Welcome to DU! The truly grassroots left-of-center political community where regular people, not algorithms, drive the discussions and set the standards. Join the community: Create a free account Support DU (and get rid of ads!): Become a Star Member Latest Breaking News General Discussion The DU Lounge All Forums Issue Forums Culture Forums Alliance Forums Region Forums Support Forums Help & Search

Digital Puppy

(496 posts)
Mon Jun 27, 2016, 12:50 AM Jun 2016

It’s Time To Put These Myths About The Civil War To Rest

A really good read on the Huffington Post from American Civil War Writer-director Gary Ross...

From HufPo Black Voices:



A new movie is busting the many myths and misconceptions about the root causes of the American Civil War.

Writer-director Gary Ross, who directed “The Hunger Games,” conducted heavy research to set the record straight in “Free State of Jones,” released in theaters Friday.
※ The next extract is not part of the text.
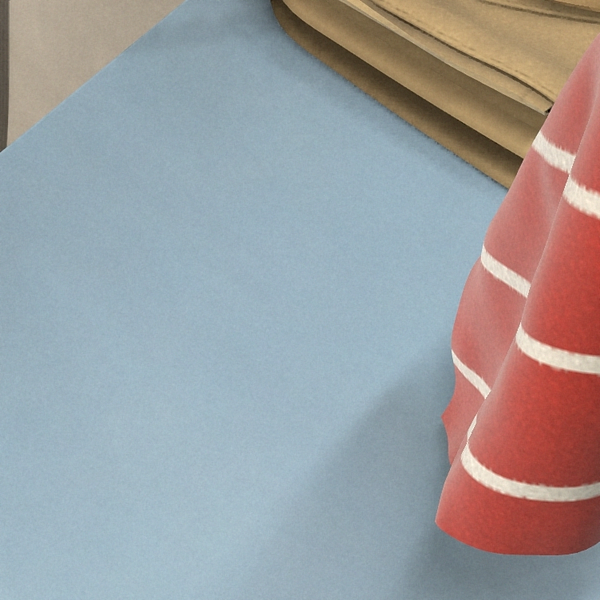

The film chronicles one white Confederate man’s fight against slavery during the Civil War, as he finds refuge and forms a rebellion to help bring slaves to freedom. Ross breaks down four harmful myths about the Civil War era, some of which the film highlights, in the above video interview with HuffPost Rise. And he expertly slams down any arguments from those who claim that slavery played no role in the rise of the Civil War.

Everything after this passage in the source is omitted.